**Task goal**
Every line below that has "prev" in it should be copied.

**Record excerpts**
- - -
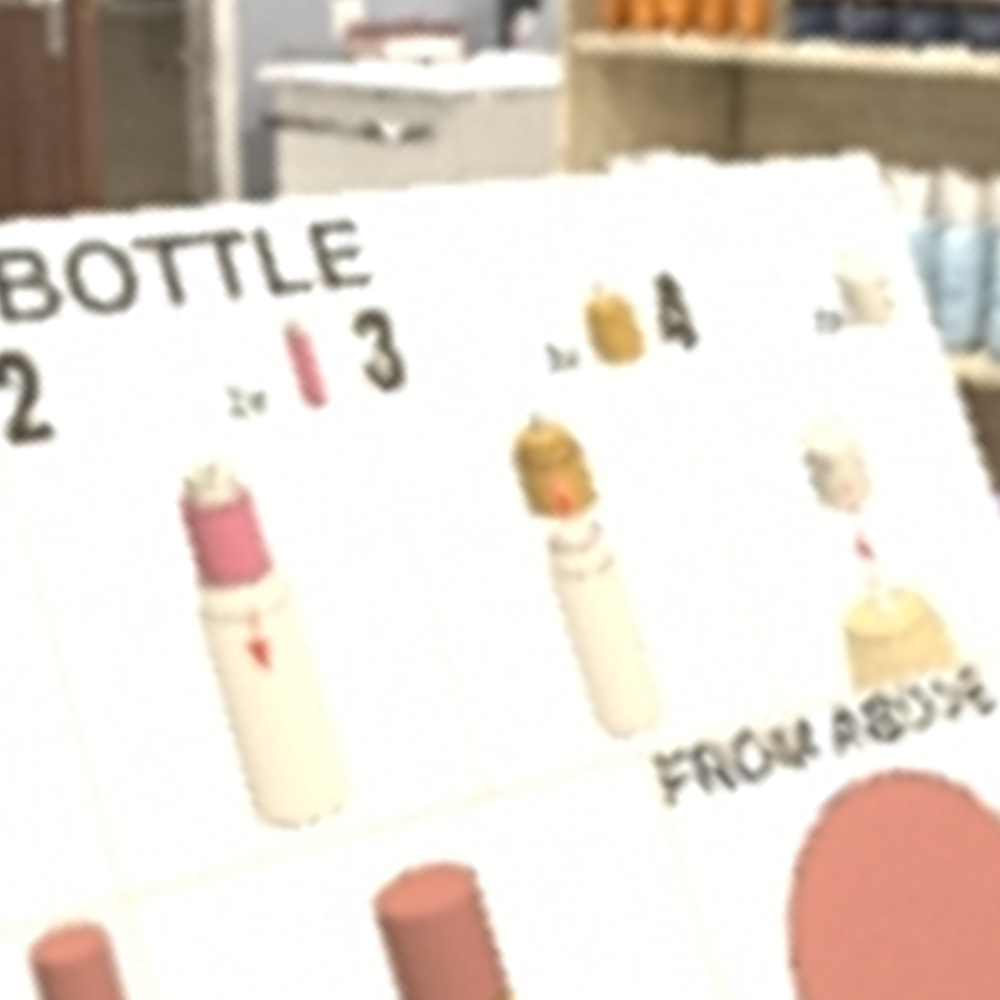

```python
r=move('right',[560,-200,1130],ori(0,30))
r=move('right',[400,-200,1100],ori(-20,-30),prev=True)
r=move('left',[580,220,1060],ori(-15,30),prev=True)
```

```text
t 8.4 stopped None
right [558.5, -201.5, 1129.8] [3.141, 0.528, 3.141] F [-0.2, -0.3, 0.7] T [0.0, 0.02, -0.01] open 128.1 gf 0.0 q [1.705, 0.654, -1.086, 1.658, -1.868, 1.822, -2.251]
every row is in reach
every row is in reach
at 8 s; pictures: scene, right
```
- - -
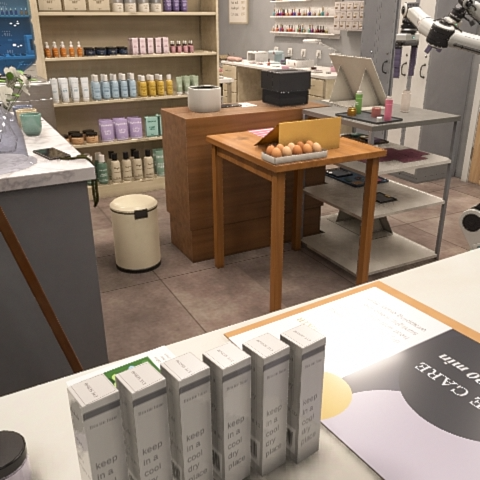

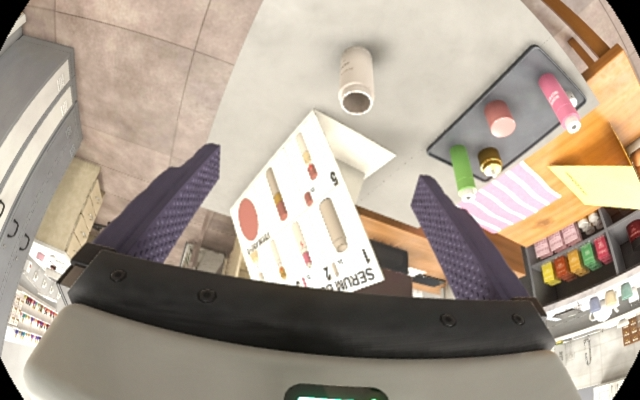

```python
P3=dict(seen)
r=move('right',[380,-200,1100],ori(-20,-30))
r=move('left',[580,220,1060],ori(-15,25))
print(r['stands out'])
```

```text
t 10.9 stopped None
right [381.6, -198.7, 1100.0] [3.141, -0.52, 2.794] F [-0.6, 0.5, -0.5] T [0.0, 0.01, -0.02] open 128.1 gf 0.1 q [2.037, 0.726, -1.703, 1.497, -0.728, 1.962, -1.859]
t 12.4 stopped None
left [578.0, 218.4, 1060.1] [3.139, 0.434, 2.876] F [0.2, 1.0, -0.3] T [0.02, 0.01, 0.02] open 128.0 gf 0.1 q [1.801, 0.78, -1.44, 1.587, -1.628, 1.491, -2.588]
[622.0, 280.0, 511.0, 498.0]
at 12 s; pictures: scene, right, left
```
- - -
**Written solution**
r=move('right',[400,-200,1100],ori(-20,-30),prev=True)
r=move('left',[580,220,1060],ori(-15,30),prev=True)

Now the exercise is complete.